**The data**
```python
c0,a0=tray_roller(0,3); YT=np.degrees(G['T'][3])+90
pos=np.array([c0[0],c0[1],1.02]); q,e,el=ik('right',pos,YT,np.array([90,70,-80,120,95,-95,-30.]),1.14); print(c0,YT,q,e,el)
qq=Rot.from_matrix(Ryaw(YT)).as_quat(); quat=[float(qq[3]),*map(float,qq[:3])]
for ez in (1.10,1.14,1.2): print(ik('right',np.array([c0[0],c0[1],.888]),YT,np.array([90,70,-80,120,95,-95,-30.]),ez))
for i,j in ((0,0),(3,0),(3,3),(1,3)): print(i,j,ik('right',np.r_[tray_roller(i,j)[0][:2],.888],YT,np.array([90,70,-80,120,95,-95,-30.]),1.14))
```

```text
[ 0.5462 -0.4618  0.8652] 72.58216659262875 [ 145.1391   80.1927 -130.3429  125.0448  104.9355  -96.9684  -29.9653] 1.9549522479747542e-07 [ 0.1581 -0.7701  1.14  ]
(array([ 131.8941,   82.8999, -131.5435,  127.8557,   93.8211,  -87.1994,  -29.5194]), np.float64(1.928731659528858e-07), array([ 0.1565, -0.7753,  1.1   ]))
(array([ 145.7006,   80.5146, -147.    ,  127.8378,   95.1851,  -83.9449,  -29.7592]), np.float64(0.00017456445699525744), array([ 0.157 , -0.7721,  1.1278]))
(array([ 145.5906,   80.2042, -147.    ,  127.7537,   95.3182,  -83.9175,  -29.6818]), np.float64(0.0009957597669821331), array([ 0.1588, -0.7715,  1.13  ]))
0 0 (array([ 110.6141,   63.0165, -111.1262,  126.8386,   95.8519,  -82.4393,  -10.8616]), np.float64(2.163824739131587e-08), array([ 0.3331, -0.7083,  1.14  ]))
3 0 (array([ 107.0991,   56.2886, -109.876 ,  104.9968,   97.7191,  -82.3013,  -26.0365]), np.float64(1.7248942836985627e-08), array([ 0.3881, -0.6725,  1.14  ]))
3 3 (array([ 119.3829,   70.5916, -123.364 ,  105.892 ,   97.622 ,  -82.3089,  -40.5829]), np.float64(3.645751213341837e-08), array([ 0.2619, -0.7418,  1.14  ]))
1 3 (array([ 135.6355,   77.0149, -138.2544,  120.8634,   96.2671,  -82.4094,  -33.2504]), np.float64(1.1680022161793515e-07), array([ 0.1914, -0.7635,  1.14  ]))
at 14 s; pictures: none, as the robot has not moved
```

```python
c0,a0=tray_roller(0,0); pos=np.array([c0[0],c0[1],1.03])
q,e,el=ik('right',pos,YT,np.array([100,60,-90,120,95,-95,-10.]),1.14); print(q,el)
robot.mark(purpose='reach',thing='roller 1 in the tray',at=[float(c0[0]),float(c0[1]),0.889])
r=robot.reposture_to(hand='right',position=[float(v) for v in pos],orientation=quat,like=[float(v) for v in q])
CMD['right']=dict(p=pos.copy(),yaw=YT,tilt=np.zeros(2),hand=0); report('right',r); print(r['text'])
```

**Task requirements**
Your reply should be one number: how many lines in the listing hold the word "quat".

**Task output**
2